Pharmaceutical companies using Blonanserin as a centerpiece for both branded and generic products count on our transparency. We open our site for audits and share our ongoing investments in both analytical upgrades and production floor safety. Ultimately, every technical advantage—be it cleaner profiles, more stable polymorphs, or efficient granulation—allows downstream partners to meet or beat regulatory and market timelines. Patient-facing advantages flow from that: reliable dosing, fewer recalls, and fewer headaches during each part of the approval lifecycle.
No solution lasts forever, and systemic drug shortages have put every large-scale supplier to the test. Political climates, raw material surges, or shipping delays all threaten delivery schedules. In standing up to these shifts, we invested early in raw material buffer stocks, dual-sourcing, and flexible packing. Our plant also maintains qualified alternate synthesis routes so that a supply chain glitch halfway around the world doesn't force down time. Each client, especially those building emergency stockpiles, benefits from options when global events knock routine deliveries off course.
Working with real-time analytical release, we can greenlight shipments within hours, not days, reducing transit and on-site storage time for end users. Packaging is tailored to both sea and air container standards, so product arrives in spec at every temperature range tested. Building up our in-house transport and storage teams, rather than depending fully on third-party logistics, ensures constant oversight. We then use incoming client feedback to fine-tune both batch management and scheduling, anticipating problems before they dock at the receiving bay.
Blonanserin increasingly enters the spotlight in global antipsychotic markets. New regulatory filings in both North America and EU regions reflect growing demand for reliable sourcing.
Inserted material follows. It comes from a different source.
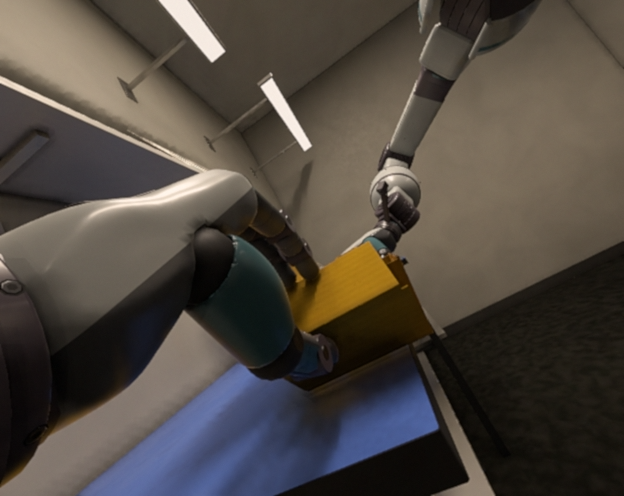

We track every proposed change to pharmacopeial standards, stability protocols, and associated risk frameworks helping clients pass audits without last-minute scrambles.
Clients developing fixed-dose combinations or advanced delivery systems know they can’t afford out-of-trend impurity spikes or particle size drift mid-development. Our internal R&D updates particle engineering protocols and runs forward-looking stability tests on every new blend. Over the past few years, our own QA wing has taken on more responsibility for auditing route changes and communicating those quickly to users—preventing any shock during regulatory cross-checks.
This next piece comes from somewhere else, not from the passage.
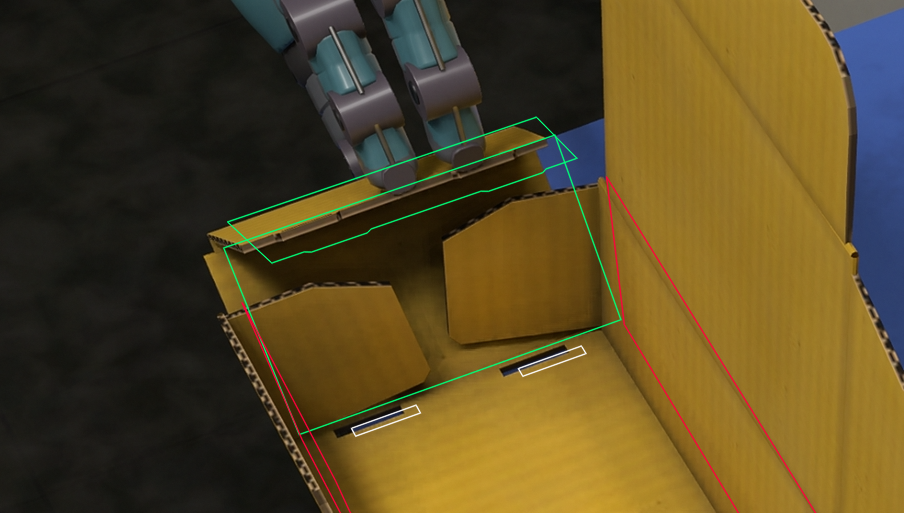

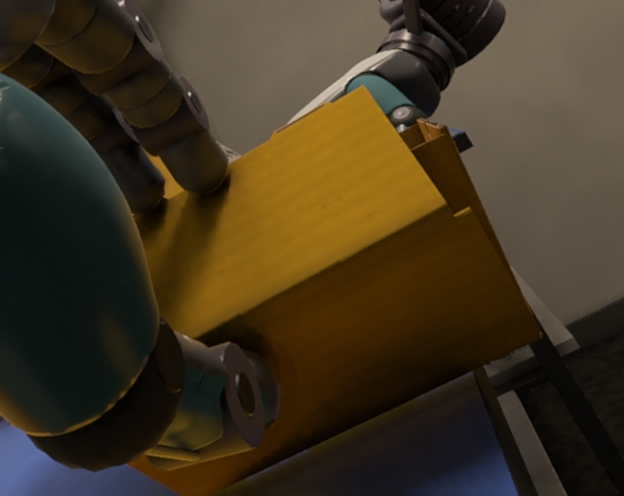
Building relationships means staying transparent. We run technical webinars, share plant upgrades, and incorporate partner feedback into each new batch record release. Many clients started with pilot trials, and after seeing our control in both core synthesis and advanced analytics, expanded supply agreements for full commercial runs. Consistency creates trust in the most critical ingredient: knowledge.
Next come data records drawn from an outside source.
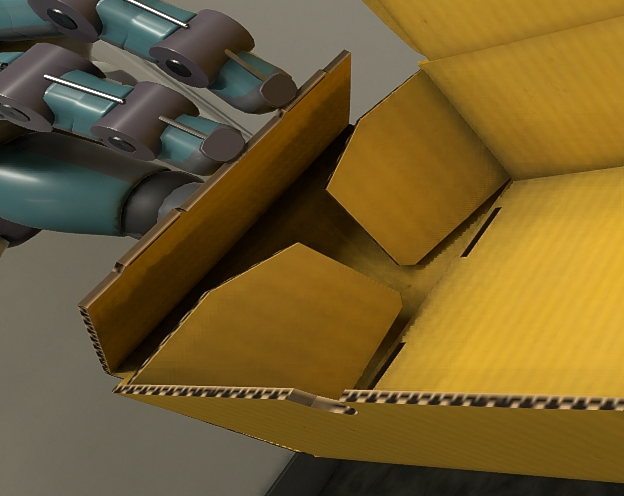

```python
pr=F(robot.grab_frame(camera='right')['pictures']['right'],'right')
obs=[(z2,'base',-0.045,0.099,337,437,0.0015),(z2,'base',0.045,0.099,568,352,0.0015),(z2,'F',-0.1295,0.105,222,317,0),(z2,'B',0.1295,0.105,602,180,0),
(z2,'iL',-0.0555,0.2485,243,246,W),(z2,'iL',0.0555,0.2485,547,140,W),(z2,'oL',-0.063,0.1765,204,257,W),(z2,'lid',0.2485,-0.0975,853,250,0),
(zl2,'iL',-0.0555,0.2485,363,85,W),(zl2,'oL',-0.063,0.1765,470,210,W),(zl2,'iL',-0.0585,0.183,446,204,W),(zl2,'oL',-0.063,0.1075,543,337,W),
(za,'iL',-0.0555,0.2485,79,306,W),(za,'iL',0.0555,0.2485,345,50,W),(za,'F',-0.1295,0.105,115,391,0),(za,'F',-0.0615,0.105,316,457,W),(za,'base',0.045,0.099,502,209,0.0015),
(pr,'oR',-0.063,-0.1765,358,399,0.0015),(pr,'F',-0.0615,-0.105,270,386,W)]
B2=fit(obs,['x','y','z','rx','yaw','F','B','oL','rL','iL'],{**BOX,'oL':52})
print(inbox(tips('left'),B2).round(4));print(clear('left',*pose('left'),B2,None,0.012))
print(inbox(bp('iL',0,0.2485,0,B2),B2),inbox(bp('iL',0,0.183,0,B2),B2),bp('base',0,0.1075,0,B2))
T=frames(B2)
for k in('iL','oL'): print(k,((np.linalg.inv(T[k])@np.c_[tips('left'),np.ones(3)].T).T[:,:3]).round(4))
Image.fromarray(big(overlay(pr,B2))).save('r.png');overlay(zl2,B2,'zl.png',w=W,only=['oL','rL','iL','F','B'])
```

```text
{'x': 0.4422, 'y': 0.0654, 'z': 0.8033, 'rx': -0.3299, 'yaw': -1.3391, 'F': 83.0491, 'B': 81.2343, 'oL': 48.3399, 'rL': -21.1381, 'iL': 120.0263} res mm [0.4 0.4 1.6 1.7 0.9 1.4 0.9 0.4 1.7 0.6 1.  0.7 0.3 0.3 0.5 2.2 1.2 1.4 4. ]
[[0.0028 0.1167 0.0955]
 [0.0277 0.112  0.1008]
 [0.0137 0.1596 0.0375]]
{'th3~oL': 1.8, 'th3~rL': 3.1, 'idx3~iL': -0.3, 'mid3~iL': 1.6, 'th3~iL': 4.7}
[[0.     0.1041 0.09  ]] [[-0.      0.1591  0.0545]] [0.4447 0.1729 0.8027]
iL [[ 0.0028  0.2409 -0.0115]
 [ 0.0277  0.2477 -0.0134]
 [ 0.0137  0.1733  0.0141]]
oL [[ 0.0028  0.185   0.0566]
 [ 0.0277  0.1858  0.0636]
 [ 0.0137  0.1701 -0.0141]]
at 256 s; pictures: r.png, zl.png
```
To us, Blonanserin isn’t just another product code on a shipping invoice. Each batch signifies hours spent at the reactor, countless controls, periodic plant audits, and long conversations with both scientists and operations experts facing tough timelines and evolving regulatory needs. We believe success grows from transparency and a willingness to admit limits as well as strengths. Our aim with Blonanserin, as with every active substance we manufacture, is to provide not just a product, but a partnership based on real-world experience.
Blonanserin answers not only a clinical need in the psychopharmacological field; it also answers a manufacturing need for traceable, high-purity, stable, robust active ingredient supply. Our plant, like many before it, stands as proof that investing in technical know-how, operational consistency, and honest two-way dialogue with downstream users is the only reliable way to turn molecular precision into daily health outcomes.